Gene-Silencing Therapy EPI-321 Shows Early Evidence of Increased Muscle Volume in Phase 1/2 FSHD Study
Interim phase 1/2 data showed increased lean muscle volume and a favorable safety profile following a single dose of EPI-321 in the first three evaluable patients with facioscapulohumeral muscular dystrophy.
Epicrispr Biotechnologies has announced interim findings from its ongoing phase 1/2 first-in-human study (NCT06907875) evaluating EPI-321, an investigational epigenetic gene-silencing therapy for facioscapulohumeral muscular dystrophy (FSHD). Early data demonstrated increases in lean muscle volume among the first 3 evaluable patients treated with a single dose of the therapy, alongside a favorable safety profile, representing what the company describes as the first reported clinical evidence of increased muscle volume following treatment in patients with FSHD.¹
The findings are notable because FSHD is characterized by progressive skeletal muscle degeneration and weakness, with affected individuals typically experiencing ongoing muscle loss over time. Although advances have been made in understanding the genetic basis of the disease, there are currently no approved disease-modifying therapies capable of slowing or reversing disease progression.²
"These results represent a major scientific breakthrough for both the FSHD community and the field of epigenetic medicine," Amber Salzman, PhD, chief executive officer of Epicrispr Biotechnologies, said in a statement.¹ "For the first time, we are seeing clinical evidence that a therapy may suppress the genetic driver of FSHD and increase muscle volume."
Early Clinical Findings
The ongoing open-label phase 1/2 trial is evaluating the safety, tolerability, biological activity, and preliminary efficacy of EPI-321 in adults with FSHD, with 9 participants treated across 2 dose cohorts as of the May 12, 2026 data cutoff. In total, 6 participants received a single intravenous infusion at the target dose of 2 × 10¹³ vg/kg, while 3 participants received a higher dose of 4 × 10¹³ vg/kg.¹
Among the first 3 participants who completed 6 months of follow-up in the target-dose cohort, investigators observed increases in lean muscle volume compared with baseline. Average gains measured approximately 370 mL, equivalent to roughly 0.8 pounds of lean muscle, with individual increases ranging from approximately 0.5 to 1.3 pounds. Some individual muscles demonstrated increases in lean muscle volume of up to 15%. Additionally, no serious adverse events have been reported to date according to the company.

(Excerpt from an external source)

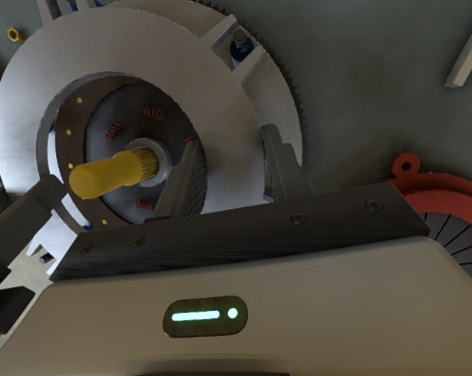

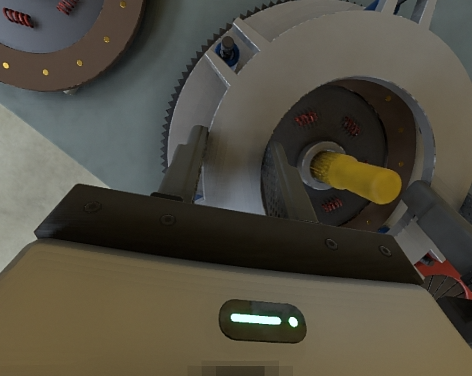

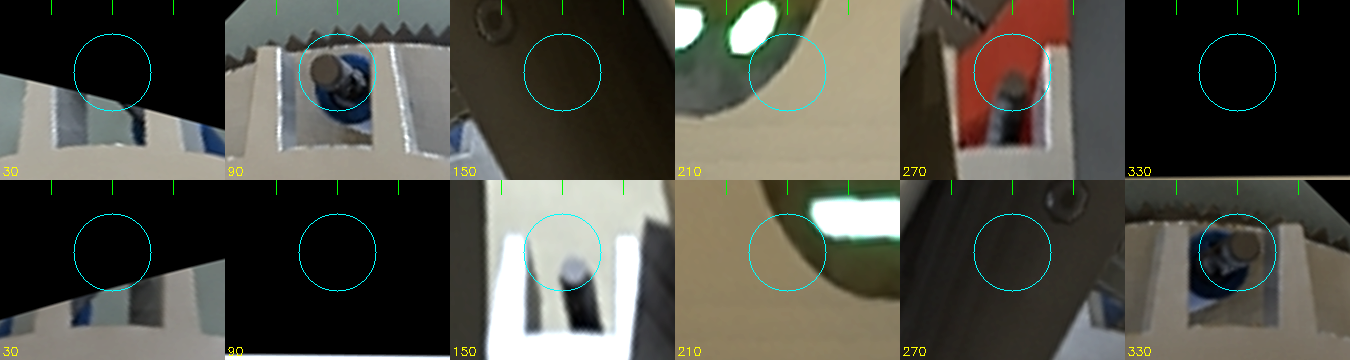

Epicrispr also reported reductions in a circulating cell-free DNA biomarker intended to reflect DUX4 pathway activity. According to the company, these biomarker findings were directionally consistent with the MRI-based increases in lean muscle volume as well as previously reported favorable trends in strength and functional assessments collected at three months. However, detailed statistical analyses, comparisons between dose cohorts, and longer-term clinical outcomes have not yet been reported.
Targeting the Genetic Driver of FSHD
Unlike many investigational therapies that attempt to reduce downstream inflammation or muscle degeneration, EPI-321 is designed to directly suppress expression of DUX4, the transcription factor widely recognized as the primary genetic driver of FSHD.³
In healthy skeletal muscle, DUX4 is normally silenced after early embryonic development. In individuals with FSHD, however, epigenetic abnormalities permit inappropriate DUX4 expression in adult muscle tissue, triggering inflammatory signaling, impaired muscle regeneration, oxidative stress, and progressive muscle cell death.²
EPI-321 utilizes Epicrispr's Gene Expression Modulation System (GEMS), an epigenetic editing platform intended to durably suppress DUX4 expression without permanently altering the underlying DNA sequence. The therapy is administered as a single intravenous infusion and is designed to provide long-lasting repression of disease-causing gene activity.
Gene-silencing approaches targeting DUX4 have emerged as one of the leading disease-modifying strategies under investigation for FSHD, reflecting growing consensus that directly addressing the initiating molecular defect may provide broader therapeutic benefit than downstream symptomatic interventions alone.
Limitations and Next Steps
The current analysis represented an interim assessment of an ongoing first-in-human study. Only 3 participants had reached the 6-month evaluation included in this report, limiting conclusions regarding efficacy, durability, and generalizability.
Additional follow-up is ongoing across both dose cohorts, and Epicrispr expects to present updated data at the World Muscle Society Annual Congress in September 2026. Completion of the primary portion of the phase 1/2 study is anticipated in mid-2027.¹
If subsequent studies confirm durable DUX4 suppression alongside improvements in muscle structure and clinical function, EPI-321 could become one of the first disease-modifying therapies to directly target the underlying molecular cause of FSHD.